Background: Diabetic neuropathy is recognised as the most common clinical picture of nervous system disorders caused by DM and is considered the most common type of neuropathies.
Objective and hypotheses: To evaluate the relationship between the sonographically measured cross-sectional area (CSA) of the median nerve and nerve conduction study (NCS) in children with type1 diabetes (T1DM) complaining of DPN.

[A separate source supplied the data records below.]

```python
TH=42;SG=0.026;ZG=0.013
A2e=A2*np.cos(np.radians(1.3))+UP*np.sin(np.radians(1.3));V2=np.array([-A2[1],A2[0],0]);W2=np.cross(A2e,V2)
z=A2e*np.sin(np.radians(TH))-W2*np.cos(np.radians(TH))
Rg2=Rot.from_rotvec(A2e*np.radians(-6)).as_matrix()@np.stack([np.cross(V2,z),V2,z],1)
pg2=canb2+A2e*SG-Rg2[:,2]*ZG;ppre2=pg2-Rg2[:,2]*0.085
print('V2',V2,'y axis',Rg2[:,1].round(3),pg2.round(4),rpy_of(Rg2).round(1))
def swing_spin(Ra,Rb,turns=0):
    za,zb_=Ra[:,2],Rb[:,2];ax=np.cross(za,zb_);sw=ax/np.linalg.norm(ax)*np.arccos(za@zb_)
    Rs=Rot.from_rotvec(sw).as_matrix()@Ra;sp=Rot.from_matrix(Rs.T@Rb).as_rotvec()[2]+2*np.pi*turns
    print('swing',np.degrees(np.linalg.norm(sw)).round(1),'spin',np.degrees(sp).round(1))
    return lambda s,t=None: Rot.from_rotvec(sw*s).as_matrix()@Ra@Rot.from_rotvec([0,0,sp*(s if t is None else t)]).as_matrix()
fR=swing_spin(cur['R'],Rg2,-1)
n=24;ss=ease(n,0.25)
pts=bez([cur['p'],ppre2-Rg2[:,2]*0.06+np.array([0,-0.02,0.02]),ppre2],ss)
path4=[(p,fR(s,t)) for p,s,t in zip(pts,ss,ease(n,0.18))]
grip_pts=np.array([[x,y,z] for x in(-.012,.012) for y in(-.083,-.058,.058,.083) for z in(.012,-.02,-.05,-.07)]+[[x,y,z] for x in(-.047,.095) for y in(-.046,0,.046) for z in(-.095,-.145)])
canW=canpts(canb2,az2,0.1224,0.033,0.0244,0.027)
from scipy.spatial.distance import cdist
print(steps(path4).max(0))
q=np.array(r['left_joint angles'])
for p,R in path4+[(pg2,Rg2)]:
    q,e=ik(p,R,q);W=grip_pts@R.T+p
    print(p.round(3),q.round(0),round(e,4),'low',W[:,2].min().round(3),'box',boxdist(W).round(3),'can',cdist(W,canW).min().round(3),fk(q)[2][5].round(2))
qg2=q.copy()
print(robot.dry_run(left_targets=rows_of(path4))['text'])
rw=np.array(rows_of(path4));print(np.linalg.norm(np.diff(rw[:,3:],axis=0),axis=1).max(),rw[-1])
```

Method: 40 children withT1DMand 20 age-matched healthy subjects were enrolled in this study. The diabetic children were divided into two groups (without and with DPN). All participants underwent NCS and sonographic measurement of CSA for the median nerve in the carpal tunnel. All NCS were done on both median nerves measuring the motor nerve conduction velocity (MNCV) and the motor latency from the elbow to the wrist joint.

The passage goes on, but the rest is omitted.